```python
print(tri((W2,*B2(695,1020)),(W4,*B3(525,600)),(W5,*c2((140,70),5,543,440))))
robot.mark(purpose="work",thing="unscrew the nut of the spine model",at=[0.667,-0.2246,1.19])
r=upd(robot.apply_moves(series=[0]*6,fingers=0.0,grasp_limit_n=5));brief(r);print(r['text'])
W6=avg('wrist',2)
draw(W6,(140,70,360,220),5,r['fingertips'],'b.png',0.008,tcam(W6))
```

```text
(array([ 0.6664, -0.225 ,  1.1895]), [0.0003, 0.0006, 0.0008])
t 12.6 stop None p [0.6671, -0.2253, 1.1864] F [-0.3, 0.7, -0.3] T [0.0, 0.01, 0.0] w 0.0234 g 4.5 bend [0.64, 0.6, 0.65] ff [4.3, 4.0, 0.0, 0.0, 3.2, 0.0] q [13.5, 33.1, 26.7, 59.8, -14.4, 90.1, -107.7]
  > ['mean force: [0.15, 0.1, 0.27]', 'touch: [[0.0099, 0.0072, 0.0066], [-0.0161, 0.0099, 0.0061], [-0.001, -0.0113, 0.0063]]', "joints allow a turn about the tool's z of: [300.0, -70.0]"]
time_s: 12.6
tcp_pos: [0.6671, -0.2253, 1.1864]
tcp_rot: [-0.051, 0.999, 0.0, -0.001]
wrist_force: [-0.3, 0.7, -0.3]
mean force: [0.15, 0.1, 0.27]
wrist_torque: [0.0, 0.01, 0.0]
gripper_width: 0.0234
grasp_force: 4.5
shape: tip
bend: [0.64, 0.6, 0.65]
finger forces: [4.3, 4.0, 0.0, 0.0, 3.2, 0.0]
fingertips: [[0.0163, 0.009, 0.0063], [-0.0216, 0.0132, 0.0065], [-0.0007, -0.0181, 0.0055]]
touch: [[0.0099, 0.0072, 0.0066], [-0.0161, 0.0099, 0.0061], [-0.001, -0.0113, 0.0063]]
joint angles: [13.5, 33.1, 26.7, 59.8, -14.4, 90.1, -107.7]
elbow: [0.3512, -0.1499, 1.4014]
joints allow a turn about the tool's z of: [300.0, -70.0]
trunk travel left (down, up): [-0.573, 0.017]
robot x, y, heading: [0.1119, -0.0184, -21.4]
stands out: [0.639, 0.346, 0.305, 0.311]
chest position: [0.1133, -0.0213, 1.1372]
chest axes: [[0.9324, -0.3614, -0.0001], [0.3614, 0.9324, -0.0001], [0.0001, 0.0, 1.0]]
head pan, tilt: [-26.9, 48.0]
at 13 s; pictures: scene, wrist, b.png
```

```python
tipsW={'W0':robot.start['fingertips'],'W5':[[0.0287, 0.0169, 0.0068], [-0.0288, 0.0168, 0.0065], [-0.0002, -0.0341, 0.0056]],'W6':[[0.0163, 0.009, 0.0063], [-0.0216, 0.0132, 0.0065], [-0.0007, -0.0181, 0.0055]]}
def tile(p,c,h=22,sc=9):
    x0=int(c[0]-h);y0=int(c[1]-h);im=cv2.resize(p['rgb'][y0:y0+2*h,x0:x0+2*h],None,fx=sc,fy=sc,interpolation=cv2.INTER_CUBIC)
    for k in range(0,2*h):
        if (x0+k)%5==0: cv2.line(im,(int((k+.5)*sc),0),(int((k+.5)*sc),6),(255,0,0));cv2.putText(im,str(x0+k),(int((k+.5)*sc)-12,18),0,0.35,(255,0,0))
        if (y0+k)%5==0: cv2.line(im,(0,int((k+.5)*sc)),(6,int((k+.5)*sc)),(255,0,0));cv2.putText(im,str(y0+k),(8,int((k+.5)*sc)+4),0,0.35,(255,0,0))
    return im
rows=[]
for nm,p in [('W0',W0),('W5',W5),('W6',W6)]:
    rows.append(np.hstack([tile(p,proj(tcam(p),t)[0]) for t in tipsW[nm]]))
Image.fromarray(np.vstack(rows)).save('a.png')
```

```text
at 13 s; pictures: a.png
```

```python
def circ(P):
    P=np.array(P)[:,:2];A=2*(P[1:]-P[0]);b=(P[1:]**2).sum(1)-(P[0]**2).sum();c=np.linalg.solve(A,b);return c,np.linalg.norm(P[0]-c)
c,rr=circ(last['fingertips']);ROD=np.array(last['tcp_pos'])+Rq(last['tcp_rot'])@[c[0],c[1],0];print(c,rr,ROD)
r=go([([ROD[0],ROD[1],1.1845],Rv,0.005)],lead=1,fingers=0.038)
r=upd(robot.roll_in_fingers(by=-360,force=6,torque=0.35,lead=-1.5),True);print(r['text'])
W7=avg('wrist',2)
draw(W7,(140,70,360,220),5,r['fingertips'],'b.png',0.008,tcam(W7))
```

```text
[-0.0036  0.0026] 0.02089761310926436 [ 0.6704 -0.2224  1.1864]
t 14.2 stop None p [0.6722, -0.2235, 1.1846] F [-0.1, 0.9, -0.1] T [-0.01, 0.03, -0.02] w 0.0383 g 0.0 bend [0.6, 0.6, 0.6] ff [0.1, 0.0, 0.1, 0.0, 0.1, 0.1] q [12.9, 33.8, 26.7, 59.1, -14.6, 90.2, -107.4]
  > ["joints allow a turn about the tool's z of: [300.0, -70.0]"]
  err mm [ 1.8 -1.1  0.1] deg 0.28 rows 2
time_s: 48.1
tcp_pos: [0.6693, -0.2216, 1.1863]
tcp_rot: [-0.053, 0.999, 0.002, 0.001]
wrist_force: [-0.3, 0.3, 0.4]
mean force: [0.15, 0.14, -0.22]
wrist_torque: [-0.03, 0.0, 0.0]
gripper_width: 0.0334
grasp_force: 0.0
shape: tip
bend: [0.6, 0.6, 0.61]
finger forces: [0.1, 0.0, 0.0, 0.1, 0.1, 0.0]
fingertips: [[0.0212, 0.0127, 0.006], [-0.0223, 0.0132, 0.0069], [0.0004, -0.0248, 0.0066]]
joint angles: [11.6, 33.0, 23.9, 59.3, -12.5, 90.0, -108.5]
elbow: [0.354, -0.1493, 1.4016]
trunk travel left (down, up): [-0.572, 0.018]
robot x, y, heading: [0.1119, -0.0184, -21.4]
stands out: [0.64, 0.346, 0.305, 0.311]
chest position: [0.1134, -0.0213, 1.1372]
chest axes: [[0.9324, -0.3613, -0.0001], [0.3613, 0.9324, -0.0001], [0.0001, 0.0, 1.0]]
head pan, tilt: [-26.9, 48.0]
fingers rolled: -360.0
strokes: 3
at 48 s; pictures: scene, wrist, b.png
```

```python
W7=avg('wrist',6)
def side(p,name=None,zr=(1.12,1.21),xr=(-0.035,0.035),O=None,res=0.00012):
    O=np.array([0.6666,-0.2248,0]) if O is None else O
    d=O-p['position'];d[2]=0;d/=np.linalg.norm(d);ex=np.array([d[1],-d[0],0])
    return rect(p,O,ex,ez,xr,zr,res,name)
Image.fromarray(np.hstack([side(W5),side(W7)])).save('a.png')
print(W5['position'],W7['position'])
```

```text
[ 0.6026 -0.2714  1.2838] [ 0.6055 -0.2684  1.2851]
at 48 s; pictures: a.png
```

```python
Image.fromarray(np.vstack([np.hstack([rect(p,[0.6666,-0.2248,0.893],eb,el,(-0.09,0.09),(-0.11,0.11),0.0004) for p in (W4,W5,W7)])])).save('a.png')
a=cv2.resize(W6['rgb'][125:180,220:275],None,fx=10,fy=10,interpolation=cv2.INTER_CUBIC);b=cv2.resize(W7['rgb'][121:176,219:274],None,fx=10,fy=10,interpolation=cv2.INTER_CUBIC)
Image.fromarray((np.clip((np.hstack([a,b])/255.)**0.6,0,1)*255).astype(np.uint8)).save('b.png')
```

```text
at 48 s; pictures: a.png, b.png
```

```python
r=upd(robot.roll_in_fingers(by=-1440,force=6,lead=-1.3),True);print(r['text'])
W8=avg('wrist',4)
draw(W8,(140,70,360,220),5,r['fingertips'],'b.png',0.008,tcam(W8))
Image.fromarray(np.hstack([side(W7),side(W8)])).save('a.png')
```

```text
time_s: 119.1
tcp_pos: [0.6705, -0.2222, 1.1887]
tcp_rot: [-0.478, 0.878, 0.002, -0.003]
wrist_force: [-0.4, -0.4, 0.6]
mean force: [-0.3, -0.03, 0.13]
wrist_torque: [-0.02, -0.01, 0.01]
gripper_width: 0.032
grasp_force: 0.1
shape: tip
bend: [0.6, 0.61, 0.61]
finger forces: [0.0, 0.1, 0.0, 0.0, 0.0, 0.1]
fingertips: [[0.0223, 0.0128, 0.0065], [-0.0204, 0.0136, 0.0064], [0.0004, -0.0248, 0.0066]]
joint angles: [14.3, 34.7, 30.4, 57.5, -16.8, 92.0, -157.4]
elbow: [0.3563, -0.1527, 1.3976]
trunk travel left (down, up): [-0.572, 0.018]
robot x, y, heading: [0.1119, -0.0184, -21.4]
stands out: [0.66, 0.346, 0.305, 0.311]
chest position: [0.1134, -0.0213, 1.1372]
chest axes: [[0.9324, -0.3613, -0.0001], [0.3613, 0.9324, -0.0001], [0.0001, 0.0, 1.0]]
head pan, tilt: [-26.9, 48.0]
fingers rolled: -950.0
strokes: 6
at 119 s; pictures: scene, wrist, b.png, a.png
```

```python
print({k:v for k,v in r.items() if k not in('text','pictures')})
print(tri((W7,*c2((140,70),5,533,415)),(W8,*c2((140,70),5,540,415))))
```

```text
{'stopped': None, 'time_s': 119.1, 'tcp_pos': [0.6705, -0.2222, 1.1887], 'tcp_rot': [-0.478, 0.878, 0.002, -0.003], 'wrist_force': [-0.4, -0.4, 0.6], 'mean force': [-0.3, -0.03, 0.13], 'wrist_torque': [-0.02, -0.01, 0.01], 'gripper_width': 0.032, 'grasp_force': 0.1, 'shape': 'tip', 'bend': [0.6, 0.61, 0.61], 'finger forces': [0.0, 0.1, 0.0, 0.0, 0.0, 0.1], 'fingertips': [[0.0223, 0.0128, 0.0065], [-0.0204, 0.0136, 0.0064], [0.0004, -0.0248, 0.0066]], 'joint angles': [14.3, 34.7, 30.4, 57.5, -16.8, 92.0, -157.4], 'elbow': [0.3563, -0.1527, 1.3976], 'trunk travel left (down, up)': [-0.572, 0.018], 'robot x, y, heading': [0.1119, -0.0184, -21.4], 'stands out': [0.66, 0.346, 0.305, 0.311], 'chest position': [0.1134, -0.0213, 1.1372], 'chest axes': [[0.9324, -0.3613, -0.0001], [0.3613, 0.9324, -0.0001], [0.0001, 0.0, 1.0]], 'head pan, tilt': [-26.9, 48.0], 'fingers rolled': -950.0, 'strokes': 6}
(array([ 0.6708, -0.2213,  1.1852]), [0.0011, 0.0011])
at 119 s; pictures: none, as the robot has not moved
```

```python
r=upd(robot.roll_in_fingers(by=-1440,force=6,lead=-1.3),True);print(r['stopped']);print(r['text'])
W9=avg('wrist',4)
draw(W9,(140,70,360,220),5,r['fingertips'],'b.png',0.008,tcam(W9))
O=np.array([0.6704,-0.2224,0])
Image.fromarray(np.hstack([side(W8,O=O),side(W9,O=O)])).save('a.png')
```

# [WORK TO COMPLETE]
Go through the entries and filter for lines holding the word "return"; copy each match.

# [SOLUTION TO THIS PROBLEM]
    return im
    P=np.array(P)[:,:2];A=2*(P[1:]-P[0]);b=(P[1:]**2).sum(1)-(P[0]**2).sum();c=np.linalg.solve(A,b);return c,np.linalg.norm(P[0]-c)
    return rect(p,O,ex,ez,xr,zr,res,name)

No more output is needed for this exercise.